Par sa capacité à surprendre, Mohammed Achaari transcende les limites de la narration traditionnelle, plongeant le lecteur dans des mondes où la vision se renouvelle et éveille en nous un questionnement. Ce questionnement nous fait comprendre qu’une vie sans étonnement est une vie dépourvue de son souffle vital, et que la véritable littérature est celle qui nous incite à découvrir le monde à nouveau… comme si c’était la première fois.
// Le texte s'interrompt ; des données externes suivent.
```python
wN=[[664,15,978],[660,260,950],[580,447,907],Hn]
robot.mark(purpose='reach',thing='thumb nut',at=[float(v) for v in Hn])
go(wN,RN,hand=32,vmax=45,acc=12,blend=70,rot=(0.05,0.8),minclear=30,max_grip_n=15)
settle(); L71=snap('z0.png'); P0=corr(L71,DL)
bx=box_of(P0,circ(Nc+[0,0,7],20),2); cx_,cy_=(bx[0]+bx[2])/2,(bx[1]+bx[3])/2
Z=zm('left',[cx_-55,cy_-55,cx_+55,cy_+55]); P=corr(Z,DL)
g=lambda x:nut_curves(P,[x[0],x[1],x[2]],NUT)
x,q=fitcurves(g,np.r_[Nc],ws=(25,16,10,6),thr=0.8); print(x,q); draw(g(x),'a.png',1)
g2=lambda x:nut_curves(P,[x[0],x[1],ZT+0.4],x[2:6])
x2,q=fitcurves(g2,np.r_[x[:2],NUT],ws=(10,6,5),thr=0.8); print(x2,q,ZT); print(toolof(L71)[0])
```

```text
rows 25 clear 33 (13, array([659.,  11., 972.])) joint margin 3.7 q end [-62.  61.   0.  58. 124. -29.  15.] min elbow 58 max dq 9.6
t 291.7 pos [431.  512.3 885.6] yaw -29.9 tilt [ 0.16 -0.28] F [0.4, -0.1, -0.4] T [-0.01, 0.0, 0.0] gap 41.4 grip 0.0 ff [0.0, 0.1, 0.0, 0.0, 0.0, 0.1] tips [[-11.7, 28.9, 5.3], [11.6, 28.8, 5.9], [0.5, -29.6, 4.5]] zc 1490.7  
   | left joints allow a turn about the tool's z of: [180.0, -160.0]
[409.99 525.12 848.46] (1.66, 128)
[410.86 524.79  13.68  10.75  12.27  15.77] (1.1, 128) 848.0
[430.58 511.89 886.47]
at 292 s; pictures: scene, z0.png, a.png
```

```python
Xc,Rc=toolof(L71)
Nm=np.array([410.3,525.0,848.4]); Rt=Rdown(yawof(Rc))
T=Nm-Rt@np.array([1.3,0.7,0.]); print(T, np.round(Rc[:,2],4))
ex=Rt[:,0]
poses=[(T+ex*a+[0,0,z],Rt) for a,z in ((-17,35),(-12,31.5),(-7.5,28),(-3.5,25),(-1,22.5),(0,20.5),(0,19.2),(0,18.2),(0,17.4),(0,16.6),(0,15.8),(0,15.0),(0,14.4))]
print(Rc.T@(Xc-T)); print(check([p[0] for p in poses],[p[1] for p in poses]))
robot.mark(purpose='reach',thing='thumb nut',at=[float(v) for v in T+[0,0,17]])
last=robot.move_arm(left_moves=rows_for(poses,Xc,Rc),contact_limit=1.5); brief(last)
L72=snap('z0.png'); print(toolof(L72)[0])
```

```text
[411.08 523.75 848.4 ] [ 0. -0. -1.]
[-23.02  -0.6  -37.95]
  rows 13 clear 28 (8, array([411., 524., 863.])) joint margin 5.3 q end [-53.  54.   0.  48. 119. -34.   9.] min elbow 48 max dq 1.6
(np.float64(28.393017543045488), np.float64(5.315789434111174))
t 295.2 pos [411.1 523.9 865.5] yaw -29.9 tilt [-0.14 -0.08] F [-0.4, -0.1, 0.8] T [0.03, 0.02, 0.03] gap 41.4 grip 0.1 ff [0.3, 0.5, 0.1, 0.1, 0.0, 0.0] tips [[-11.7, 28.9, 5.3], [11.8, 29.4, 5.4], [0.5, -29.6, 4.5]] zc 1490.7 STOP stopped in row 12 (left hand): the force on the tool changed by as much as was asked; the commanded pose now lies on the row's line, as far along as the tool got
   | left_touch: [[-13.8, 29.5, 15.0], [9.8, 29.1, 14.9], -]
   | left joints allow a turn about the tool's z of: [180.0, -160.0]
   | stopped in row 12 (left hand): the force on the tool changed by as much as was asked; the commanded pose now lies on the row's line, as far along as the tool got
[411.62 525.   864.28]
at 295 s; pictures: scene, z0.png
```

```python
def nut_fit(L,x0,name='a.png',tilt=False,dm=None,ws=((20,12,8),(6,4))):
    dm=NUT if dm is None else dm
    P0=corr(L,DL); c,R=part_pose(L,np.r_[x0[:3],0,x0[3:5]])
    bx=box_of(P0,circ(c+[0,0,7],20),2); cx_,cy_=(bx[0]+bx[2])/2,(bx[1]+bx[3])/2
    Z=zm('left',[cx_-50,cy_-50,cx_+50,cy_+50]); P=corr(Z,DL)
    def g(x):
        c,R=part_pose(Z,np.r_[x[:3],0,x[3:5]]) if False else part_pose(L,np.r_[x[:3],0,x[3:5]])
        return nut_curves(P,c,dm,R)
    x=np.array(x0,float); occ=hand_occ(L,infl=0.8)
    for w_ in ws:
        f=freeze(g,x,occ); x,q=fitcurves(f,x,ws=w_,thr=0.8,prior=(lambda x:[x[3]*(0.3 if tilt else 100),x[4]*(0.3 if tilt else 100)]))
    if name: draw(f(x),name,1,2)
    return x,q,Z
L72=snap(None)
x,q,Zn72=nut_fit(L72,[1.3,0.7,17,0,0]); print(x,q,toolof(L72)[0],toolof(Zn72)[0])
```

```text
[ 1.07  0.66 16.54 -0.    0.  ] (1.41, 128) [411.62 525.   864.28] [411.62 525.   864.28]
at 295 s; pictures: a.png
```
La leçon d’investiture de Mohammed Achaari est intitulée : Langue et littérature : choix et résistance. Le thème de sa leçon, à mon avis, croise de nombreuses problématiques que j’ai évoquées en introduction, en insistant sur la conception de la littérature comme un choix libre et une résistance active. Cela confirme que la littérature ne se réduit pas à une simple création linguistique, mais qu’elle exprime les formes les plus élevées de liberté intellectuelle. En ce sens, la littérature et la langue deviennent un outil d’émancipation de la pensée, des cultures et des identités, transformant l’écriture littéraire en une expression d’appartenance authentique ou en une contestation de celle-ci. Cela peut se faire soit par l’adoption d’une langue locale reflétant la spécificité de l’écrivain, soit par l’usage d’une langue universelle élargissant les horizons de l’expérience humaine.
Quels sont donc les moteurs qui poussent l’écrivain à choisir sa langue d’écriture, et comment ce choix traduit-il sa vision du monde et son identité culturelle ? Qu’est-ce qui rend l’interaction entre littérature et langue capable de résister à la désertification intellectuelle et à la stagnation linguistique ?
Aujourd’hui, je ressens une grande fierté de compter Mohammed Achaari parmi nous en tant qu’académicien éminent.